United States District Court, W.D. Washington, Tacoma

September 10, 2019

MIKE OBENLAND, Respondent.



         The District Court has referred this action filed under 28 U.S.C. § 2254 to United States Magistrate Judge David W. Christel. Presently pending before the Court is Petitioner Jerome Ceasar Alverto's “Motion for Relief from Judgment or Order (FRCP 60)” (“Motion”). Dkt. 81. The Court has reviewed the Motion and the relevant record and finds Petitioner has not shown he is entitled to relief from judgment in this case. Therefore, the undersigned recommends the Motion (Dkt. 81) be denied.

         I. Background

         Petitioner filed his federal habeas Petition, seeking relief from his state court convictions and sentence, on June 19, 2013. See Dkt. 1. The Court directed service of the Petition on July 15, 2013. Dkt. 11. Approximately one month later, on August 12, 2013, Petitioner moved to stay the proceedings while he exhausted two grounds in the state courts. Dkt. 18. The Court stayed the entire case pending the resolution of the state court proceedings. Dkt. 22. The Court continued the stay several times, over several years. See Dkt. 25 (extending the stay in October 2013); Dkt. 29 (extending the stay through August 2014); Dkt. 31 (extending the stay through January 2015); Dkt. 40 (extending the stay through July 2015); Dkt. 49 (extending the stay through November 2015). On December 15, 2015, the Court continued the stay and directed the parties to file status updates every 90 days. Dkt. 55. The parties filed status reports throughout 2016 and, on May 26, 2017, Petitioner filed his last status report, stating his state court proceedings were still pending. Dkt. 57-63, 65, 67, 69, 70, 72.

         On August 4, 2017, Petitioner filed a Motion to Lift the Stay and to Withdraw the Writ of Habeas Corpus without Prejudice and without Cost (“Motion to Dismiss”). Dkt. 73. Petitioner requested he be allowed to dismiss his Petition without prejudice because he had discovered additional due process violations and needed to exhaust the new claims before pursuing an actual innocence claim in this Court. Id.

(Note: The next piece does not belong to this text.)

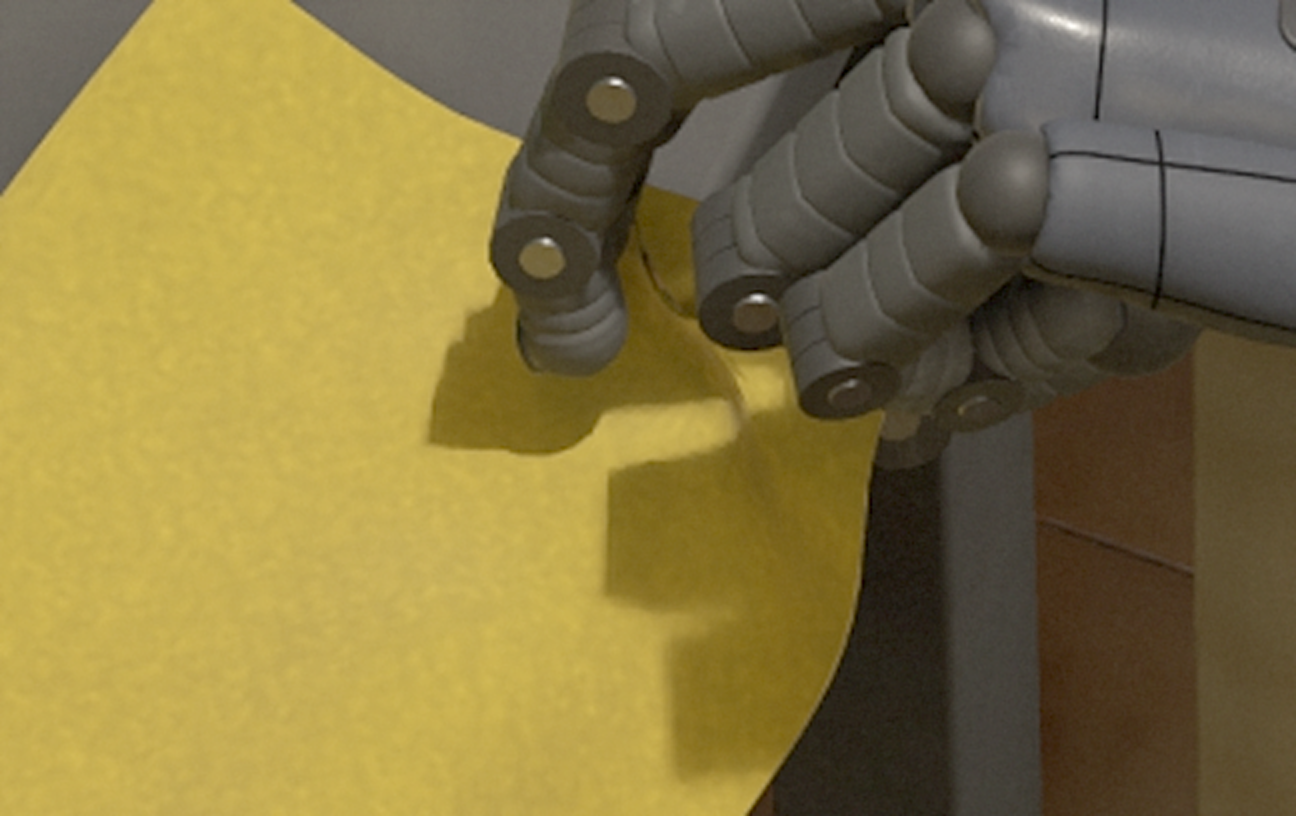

Respondent, who had not yet filed an Answer, did not object to the Motion to Dismiss. Dkt. 74. On August 25, 2017, the undersigned recommended the Motion to Dismiss be granted pursuant to Federal Rule of Civil Procedure 41(a) and the Petition be dismissed without prejudice. Dkt. 76. The Honorable Robert J. Bryan, the District Judge assigned to this case, adopted the Report and Recommendation and dismissed the Petition without prejudice. Dkt. 79. Judgment was entered on September 18, 2017. Dkt. 80.

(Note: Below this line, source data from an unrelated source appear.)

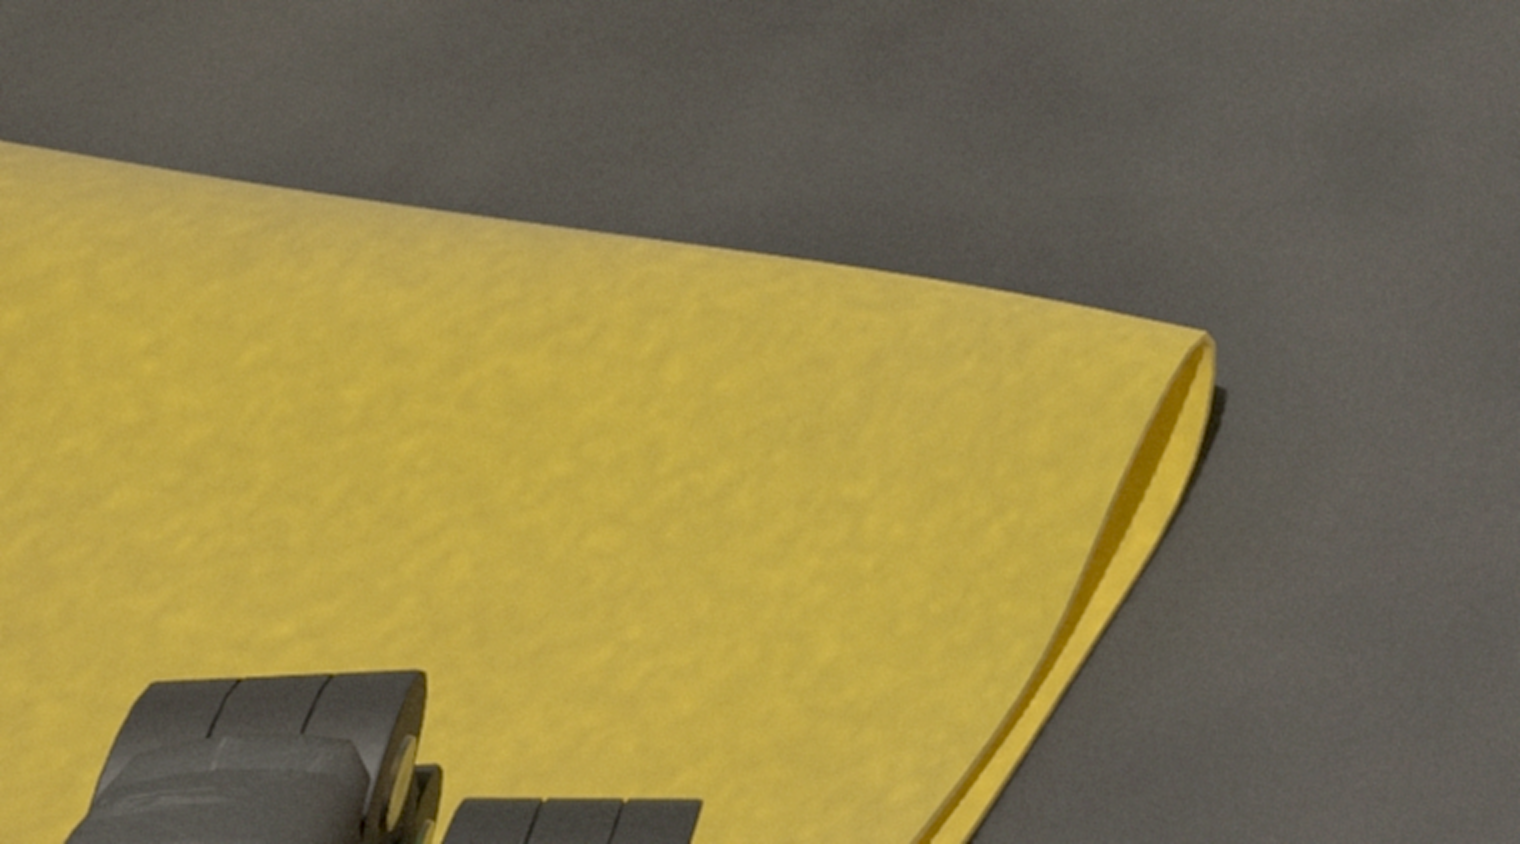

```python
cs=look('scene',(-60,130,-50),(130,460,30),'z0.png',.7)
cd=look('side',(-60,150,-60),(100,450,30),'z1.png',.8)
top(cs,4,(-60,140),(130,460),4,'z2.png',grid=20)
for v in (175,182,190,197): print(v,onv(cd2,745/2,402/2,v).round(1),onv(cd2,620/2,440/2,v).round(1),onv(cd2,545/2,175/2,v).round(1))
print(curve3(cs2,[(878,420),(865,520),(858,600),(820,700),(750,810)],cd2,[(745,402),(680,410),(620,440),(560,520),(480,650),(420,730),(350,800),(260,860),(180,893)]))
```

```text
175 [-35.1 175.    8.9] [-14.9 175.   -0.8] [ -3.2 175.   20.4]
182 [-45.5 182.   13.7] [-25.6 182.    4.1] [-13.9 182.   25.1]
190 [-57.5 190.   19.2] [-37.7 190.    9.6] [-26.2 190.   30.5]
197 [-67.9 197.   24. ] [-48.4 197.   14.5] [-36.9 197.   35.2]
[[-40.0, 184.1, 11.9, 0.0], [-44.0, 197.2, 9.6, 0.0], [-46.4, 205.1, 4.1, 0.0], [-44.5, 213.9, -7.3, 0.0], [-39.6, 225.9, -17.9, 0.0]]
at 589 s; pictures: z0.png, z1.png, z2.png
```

         On August 1, 2019, more than one year and ten months after the Judgment was entered, Petitioner filed the pending Motion seeking relief from the Judgment under Federal Rule of Civil Procedure 60. Dkt. 81. Respondent filed a Response to the Motion on August 12, 2019. Dkt. 83. Plaintiff filed a Reply on August 16, 2019. Dkt. 87; see also Dkt. 85, 86.

         II. Discussion

         Federal Rule of Civil Procedure 60(b) grants district courts discretion to relieve a party from a judgment or order only upon a showing of: (1) mistake, inadvertence, surprise or excusable neglect; (2) newly discovered evidence which by due diligence could not have been discovered before the court's decision; (3) fraud by the adverse party; (4) the judgment is void; (5) the judgment has been satisfied; or (6) any other reason justifying relief. “A motion under Rule 60(b) must be made within a reasonable time--and for reasons (1), (2), and (3) no more than a year after the entry of the judgment or order or the date of the proceeding.” Fed.R.Civ.P. 60(c)(1).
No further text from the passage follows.